Dr. Jos Barlow: Como acima em relação à epidemiologia. Mas é claro que a pobreza influencia a capacidade dos países tropicais de responder a questões ambientais e sociais – incluindo doenças.

SBMT: A fraqueza na governança e na capacidade de pesquisa estão agravando a perspectiva de longo prazo na biodiversidade tropical, a menos que medidas urgentes sejam aplicadas. Você poderia nos falar um pouco sobre isso?

Dr. Jos Barlow: Encontrar soluções sustentáveis para a crise da biodiversidade tropical é complexo e requer ação local e global. A ação local só será eficaz a longo prazo se as estruturas de governança forem capazes de manter qualquer mudança de política – é relativamente fácil projetar práticas sustentáveis que pareçam boas no papel, mas o verdadeiro desafio está na implementação.  Capacidade de pesquisa local também é fundamental, assim como soluções eficazes são dependentes do contexto. Não se pode simplesmente implementar uma política apenas porque ela funciona bem em países desenvolvidos, ou em outra região tropical – cada região tem sua própria mistura única de pessoas e natureza, e a capacidade de pesquisa local é fundamental para entender esses contextos locais e se desenvolver ambientalmente sustentável e socialmente – apenas soluções.

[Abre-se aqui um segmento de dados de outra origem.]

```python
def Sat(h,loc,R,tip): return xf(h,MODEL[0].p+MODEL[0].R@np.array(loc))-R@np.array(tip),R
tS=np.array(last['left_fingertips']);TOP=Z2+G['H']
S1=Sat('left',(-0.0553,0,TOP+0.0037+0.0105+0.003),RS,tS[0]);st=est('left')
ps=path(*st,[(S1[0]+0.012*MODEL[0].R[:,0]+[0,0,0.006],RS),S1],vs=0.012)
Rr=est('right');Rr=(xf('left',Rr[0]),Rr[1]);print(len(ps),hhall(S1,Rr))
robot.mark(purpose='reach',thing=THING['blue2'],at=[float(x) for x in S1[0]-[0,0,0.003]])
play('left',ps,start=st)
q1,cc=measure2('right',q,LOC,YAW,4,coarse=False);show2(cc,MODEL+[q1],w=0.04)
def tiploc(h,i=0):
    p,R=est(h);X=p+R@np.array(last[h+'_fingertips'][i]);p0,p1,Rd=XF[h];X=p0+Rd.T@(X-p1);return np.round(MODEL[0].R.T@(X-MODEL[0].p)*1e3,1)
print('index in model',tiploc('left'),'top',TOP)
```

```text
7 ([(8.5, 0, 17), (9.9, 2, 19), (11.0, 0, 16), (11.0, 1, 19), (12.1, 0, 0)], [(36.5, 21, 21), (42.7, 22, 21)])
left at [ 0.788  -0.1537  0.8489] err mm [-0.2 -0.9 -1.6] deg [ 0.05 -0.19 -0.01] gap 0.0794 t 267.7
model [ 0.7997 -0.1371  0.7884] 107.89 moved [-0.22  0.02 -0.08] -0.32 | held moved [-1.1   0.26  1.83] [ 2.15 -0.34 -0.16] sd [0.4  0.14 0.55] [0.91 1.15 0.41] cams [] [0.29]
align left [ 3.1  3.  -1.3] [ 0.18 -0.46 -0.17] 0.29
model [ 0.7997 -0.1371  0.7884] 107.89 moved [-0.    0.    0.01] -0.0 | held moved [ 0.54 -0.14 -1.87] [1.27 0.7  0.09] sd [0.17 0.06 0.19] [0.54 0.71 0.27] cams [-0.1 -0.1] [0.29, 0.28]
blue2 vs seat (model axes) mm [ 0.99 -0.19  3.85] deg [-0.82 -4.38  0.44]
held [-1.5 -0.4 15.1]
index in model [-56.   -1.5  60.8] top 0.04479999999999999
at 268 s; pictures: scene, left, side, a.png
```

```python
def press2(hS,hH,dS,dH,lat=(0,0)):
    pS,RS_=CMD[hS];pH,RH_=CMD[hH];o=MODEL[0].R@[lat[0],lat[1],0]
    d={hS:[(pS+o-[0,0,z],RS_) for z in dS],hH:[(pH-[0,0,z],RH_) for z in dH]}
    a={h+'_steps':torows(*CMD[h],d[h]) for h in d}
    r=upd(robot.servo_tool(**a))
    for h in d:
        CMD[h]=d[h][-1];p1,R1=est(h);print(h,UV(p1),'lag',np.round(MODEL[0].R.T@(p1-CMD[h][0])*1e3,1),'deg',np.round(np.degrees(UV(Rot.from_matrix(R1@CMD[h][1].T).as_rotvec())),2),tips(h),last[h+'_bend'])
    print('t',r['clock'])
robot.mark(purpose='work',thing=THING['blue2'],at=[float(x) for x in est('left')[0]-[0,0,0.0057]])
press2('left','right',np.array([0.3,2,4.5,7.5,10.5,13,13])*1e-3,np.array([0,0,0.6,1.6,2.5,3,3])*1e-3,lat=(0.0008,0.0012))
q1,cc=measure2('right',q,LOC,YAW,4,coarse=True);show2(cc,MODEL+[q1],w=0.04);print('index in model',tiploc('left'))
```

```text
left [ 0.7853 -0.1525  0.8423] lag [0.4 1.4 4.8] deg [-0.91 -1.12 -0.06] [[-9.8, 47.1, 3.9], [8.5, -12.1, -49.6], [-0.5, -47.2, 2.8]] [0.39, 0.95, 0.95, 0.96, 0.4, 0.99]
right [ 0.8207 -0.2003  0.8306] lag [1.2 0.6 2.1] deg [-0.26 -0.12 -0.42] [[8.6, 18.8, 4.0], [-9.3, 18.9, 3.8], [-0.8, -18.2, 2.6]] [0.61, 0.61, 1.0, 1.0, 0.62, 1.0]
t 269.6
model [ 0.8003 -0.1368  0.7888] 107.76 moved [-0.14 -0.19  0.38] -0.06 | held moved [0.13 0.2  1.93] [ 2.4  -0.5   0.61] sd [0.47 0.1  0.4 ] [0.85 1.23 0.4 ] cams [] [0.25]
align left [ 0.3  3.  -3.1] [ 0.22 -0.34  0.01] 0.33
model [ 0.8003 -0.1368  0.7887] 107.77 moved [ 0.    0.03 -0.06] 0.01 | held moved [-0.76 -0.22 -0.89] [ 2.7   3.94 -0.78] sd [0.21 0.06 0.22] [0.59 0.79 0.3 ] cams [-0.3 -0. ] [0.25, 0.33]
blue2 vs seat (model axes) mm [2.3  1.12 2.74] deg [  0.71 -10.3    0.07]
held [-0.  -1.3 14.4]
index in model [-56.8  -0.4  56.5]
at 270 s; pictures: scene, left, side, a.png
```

SBMT: Em sua opinião, como vamos abordar os desafios ambientais urgentes enfrentados pelos Trópicos?

Dr. Jos Barlow: Não vai ser fácil – e não há solução única. Portanto, temos que adotar várias soluções. Os problemas globais só podem ser resolvidos através da colaboração internacional – e precisamos incentivar os governos a limitar as mudanças climáticas e melhorar a colaboração entre os países para tornar o comércio global mais sustentável. Eu também acho que os países ricos têm um papel importante no apoio aos países tropicais para melhorar suas capacidades de pesquisa e governança – não podemos negociar sustentavelmente com os países sem contribuir para isso.

SBMT: O que é preciso fazer para evitar esse futuro sombrio?

Dr. Jos Barlow: Investimento e ação colaborativa são fundamentais.

SBMT: O senhor gostaria de acrescentar algo que considera importante e que não tenha sido abordado acima?

Dr. Jos Barlow: Eu acho que o Brasil tem um papel único no futuro dos trópicos, pois é um dos poucos países tropicais com forte capacidade de pesquisa. Espero que isso continue.

SBMT: Finalizando, gostaria que o senhor falasse um pouco sobre seu trabalho e suas experiências.Dr. Jos Barlow: Minhas experiências tropicais vêm de 20 anos de pesquisa na Amazônia brasileira, onde testemunhei em primeira mão as consequências devastadoras de secas severas e desmatamento, que se combinam para provocar incêndios florestais. Minha pesquisa em andamento é na região de Santarém, onde um milhão de hectares de floresta queimaram durante o El Nino de 2015-16 Esses incêndios provocaram enormes perdas para a população local e para a biodiversidade, mas só podem ser evitados por uma ação conjunta envolvendo muitos setores diferentes.